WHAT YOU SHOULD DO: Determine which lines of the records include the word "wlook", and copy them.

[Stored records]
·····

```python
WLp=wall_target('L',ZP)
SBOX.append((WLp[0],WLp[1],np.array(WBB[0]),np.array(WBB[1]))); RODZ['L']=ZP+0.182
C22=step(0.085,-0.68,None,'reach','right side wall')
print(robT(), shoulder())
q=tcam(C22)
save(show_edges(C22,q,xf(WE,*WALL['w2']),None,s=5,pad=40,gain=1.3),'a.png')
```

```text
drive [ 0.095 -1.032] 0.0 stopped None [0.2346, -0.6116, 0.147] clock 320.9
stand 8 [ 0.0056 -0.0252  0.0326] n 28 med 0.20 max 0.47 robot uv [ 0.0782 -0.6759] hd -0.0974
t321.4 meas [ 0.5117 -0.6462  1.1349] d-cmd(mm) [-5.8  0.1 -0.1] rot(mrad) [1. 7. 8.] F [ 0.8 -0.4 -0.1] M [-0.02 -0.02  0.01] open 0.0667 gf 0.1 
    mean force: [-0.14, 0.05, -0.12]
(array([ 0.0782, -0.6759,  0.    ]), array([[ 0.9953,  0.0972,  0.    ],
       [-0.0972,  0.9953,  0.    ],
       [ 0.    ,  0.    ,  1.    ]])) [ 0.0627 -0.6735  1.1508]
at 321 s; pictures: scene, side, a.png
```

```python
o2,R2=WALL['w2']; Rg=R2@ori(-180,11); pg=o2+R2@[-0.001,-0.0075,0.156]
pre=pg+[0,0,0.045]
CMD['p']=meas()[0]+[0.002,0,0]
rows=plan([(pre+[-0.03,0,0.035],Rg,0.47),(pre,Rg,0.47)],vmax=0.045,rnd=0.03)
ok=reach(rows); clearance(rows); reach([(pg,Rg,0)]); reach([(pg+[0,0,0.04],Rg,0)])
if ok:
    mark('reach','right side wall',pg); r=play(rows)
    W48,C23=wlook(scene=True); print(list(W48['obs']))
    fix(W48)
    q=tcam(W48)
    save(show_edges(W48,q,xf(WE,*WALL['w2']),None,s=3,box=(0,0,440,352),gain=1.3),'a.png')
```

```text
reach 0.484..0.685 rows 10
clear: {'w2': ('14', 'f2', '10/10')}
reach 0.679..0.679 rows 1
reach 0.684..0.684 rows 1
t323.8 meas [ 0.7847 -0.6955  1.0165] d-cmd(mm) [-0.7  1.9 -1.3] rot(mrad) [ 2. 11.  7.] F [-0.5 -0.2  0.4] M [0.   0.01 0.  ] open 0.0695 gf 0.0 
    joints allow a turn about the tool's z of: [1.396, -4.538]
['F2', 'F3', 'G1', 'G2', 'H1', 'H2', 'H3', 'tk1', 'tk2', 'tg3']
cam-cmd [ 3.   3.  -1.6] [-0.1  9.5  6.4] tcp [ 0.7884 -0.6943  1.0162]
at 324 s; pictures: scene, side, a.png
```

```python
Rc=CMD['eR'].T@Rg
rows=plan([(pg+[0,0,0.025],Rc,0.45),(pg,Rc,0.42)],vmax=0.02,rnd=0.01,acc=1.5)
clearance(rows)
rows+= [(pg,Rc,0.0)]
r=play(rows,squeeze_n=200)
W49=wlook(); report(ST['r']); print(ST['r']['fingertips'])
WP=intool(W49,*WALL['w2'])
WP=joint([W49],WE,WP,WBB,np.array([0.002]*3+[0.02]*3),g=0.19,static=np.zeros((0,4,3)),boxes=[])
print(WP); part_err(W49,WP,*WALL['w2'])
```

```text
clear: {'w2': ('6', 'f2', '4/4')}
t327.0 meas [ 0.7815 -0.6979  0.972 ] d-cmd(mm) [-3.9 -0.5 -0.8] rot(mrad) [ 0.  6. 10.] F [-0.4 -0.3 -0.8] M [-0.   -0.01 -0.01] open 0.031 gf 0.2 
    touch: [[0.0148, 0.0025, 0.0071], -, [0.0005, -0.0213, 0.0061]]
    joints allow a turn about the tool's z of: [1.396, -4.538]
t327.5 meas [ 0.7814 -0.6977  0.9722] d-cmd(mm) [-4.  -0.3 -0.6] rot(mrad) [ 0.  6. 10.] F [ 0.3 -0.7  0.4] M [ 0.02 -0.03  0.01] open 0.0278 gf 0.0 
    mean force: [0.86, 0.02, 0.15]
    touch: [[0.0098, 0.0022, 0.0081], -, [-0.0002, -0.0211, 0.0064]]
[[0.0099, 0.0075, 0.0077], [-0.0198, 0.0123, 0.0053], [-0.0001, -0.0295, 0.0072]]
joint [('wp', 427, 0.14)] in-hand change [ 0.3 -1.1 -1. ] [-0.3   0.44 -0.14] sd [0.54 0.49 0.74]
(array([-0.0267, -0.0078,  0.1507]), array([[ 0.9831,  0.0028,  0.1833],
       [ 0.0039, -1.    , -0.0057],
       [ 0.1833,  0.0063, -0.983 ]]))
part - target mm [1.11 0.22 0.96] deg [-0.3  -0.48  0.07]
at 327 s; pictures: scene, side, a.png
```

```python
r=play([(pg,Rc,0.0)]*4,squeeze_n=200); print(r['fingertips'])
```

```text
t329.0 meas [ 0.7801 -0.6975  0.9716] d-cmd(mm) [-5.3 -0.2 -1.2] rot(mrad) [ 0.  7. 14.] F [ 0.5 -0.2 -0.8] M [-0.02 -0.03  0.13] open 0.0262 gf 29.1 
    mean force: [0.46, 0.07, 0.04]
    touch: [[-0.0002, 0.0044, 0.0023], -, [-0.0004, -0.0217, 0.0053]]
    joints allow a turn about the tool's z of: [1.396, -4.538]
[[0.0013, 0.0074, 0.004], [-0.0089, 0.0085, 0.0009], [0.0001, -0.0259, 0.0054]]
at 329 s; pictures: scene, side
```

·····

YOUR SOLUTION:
    W48,C23=wlook(scene=True); print(list(W48['obs']))
W49=wlook(); report(ST['r']); print(ST['r']['fingertips'])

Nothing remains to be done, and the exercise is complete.